List: GodsSonicGirl, IHeartSonAmy, Shizuku Tsukishima749, and Lupus Silvae!
Whoo! So far, this story's up to a good start! *Does a little dance*. I never would've expected this to become a story a month ago…Amazing how life changes 'round here. Anywho, thanks so much for your kind reviews! As usual they all mean something to me! Now, enough chit-chat. Onwards, march!
Chapter two
Wind
They were in the middle of nowhere.
But nothing had ever seemed so beautiful to the young boy that rode on his father's back. Green eyes shone brighter than the sun as his father rushed past the prairies with incredible speed. The wind was blowing harshly at the boy's spines, and they swayed violently in the wind, but even though it might've hurt someone else, it only made the boy giggle. He somehow felt made to run like this; as if he was like his father and could run at the speed of sound, no problem, no questions asked. For a two year old, his thoughts seemed like poetry as he observed how the wind made room for his father's speed as they zoomed past miles and miles of landscape with hardly even a glance.
His father suddenly turned mid-stride, and the boy let out a squeal as his father avoided hitting a tree. Looking down, the boy was quickly memorized by the rhythm of his father's feet.
Left foot down, left foot up, right foot down, right foot up. The speed was remarkable. If the beat of the blue hedgehog's feet was to be measured by a metronome, the tiny machine would crash into a wall after trying and failing to find the beat, and only after two seconds.
Of course, the two year old didn't think that. His brain was still developing for him to be able to figure out such talk. But for a two year old, a run was something that would definitely help his writing skills in the time to come. The word "pretty", in a cute, toddler voice, was all a toddler was to be expected to say of the wind's picture . But somehow, the small blue hedgehog knew the mere word "pretty" was not what the wind looked like. Any other toddler would've argued that "pretty" was indeed the right word; the only word. But Dash knew better.

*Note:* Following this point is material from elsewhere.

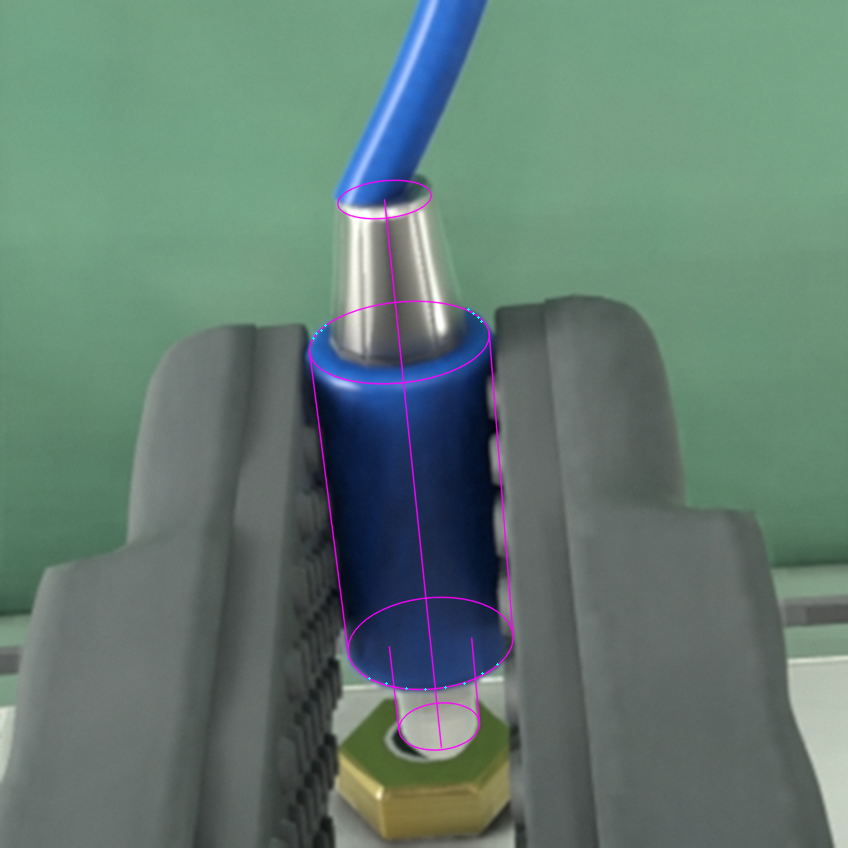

"Having fun, sport?" The little boy nodded enthusiastically against his father's back, and the older hedgehog grinned. He practically lived for his children's happiness these days, so obviously this run with his first born son was special.
On the day young Dash was born, exactly two years ago, Sonic knew the boy would grow up being a speedster, like him. He didn't even question the idea that his son could end up being as slow as a normal person, that he could turn out going only as fast as Amy could. It just didn't seem possible, when the baby looked so much like Sonic, acted so much like Sonic, and learned how to crawl , walk, and jog similarly to how Sonic had learned.
There had been no questions asked when Sonic announced the baby's name was Dash. Not even Amy, who wanted the baby to be named Samuel, argued. She seemed to understand it had suited the boy too.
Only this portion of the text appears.